Rukmani belonged to Auhar (erstwhile Tared Village) and even today people from Rukmani's village don't drink or bathe in the Kund's waters. Such is the pride they take in their daughter's sacrifice.

==Fair==
Baishakhi Mela is organized here annually.

==Geography==
Rukmani Kund lies in the middle Shiwalik Hills (the Shiwalik comprises conglomerates triable micaceous sand stone, siltstone and claystone), in Bilaspur District.

==Water Supply==
Five Gram Panchayats are being provided with water for Drinking and Irrigation purposes.

==Proposals and Reality==
On 14 April 2000 Mr.Suresh Chandel, Ex-MP, announced that Rukmani Kund would be developed into a tourist resort. This religious place would be connected by an all-weather road. Mr. Chandel declared that not only Himachal's Tourism Department and Art and Cultural Department would collaborate for development of this centre but he would ensure sufficient Central grant from the Centre for its faster development.

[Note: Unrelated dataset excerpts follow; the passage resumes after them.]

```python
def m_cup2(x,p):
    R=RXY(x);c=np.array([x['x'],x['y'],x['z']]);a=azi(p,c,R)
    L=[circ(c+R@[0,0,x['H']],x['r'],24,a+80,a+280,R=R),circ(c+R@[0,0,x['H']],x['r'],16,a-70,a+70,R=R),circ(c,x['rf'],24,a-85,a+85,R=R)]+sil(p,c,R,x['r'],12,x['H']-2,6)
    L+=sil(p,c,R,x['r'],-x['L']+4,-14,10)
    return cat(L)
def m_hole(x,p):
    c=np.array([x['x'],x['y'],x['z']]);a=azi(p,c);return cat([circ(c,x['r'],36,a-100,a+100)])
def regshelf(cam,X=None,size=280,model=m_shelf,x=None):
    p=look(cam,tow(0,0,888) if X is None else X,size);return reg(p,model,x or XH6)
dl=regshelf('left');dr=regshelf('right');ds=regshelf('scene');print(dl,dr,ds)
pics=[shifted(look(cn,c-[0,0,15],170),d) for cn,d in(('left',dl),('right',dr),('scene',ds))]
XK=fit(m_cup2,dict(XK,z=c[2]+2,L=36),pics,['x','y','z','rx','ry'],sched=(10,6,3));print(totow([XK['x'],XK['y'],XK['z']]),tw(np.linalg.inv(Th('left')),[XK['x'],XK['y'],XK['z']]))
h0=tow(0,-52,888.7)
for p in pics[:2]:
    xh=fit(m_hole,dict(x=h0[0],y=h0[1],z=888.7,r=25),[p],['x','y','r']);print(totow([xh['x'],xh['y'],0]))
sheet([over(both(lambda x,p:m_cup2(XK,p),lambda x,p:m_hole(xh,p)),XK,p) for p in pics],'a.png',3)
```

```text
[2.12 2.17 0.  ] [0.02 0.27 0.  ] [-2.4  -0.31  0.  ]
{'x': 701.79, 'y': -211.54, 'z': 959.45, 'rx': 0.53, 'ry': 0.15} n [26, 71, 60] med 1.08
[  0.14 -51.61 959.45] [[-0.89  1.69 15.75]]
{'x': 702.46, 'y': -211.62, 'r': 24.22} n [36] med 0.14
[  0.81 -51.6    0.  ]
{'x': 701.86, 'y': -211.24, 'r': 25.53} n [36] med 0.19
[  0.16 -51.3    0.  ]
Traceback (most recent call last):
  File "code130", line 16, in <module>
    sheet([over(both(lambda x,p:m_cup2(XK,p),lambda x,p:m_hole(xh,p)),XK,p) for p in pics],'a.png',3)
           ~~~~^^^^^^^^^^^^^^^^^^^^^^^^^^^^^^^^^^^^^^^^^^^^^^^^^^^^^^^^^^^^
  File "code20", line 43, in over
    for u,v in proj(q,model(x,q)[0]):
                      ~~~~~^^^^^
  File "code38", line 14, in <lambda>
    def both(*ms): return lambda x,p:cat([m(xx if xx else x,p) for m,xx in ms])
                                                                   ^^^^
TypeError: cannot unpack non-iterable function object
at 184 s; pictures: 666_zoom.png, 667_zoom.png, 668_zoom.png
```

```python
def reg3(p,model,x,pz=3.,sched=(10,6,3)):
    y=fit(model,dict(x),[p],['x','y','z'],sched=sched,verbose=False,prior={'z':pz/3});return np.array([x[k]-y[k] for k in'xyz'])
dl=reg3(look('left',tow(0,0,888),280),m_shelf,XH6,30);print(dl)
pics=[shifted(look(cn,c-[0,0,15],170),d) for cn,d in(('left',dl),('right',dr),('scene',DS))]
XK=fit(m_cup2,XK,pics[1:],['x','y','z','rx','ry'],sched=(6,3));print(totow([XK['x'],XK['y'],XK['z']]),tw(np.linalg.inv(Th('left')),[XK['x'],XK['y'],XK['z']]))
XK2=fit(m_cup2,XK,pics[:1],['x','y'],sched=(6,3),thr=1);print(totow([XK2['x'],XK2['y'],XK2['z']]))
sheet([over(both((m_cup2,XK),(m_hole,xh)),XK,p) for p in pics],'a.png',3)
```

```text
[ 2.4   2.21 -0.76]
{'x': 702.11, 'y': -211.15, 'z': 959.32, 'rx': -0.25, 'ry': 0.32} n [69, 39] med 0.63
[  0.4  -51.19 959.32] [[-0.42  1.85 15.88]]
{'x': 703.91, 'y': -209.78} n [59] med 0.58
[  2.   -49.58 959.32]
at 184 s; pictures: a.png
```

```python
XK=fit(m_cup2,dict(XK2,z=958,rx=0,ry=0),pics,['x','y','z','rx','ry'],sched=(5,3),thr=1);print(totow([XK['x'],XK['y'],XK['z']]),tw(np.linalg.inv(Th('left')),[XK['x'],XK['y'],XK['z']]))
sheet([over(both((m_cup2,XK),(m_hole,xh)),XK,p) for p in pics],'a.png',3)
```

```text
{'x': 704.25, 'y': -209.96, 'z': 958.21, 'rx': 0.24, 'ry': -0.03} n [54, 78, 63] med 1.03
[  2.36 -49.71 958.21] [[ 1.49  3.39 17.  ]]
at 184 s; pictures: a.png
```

On 5 February 2012, Mr. Rikhi Ram Kaundal, Vidhan Sabha Deputy Speaker announced that a sum of Rs.5 Lacs would be spent for providing tourist facilities at the famous Rukmani Kund near Auhar in Jhandutta constituency under the "Shrine Tourism" agenda of their government.

On 15 April 2013 Mr. Rajesh Dharmani, Chief Parliamentary Secretary, Forests and Fisheries, announced that Rukmani Kund shrine will be developed into a tourist spot.

But, till this date the place has not reached a condition of satisfaction. The Rukmani Kund is not given even half as much attention as to other victim villages of the Har Gaon Ki Kahani programme. While in other cases, they did construct a road, painted the walls colorful, and put on the Welcome Boards; Rukmani Kund wasn't that lucky. The road leading to the Kund is as good as the terrible stretch between Batal and Chatrru in Lahaul and Spiti district. And if it is the rainy season, the road turns into a muddy canal.

The Tourism Department did spend handsome amount to conceptualize HGKK programme. However, they probably forgot about the Rukmani Kund.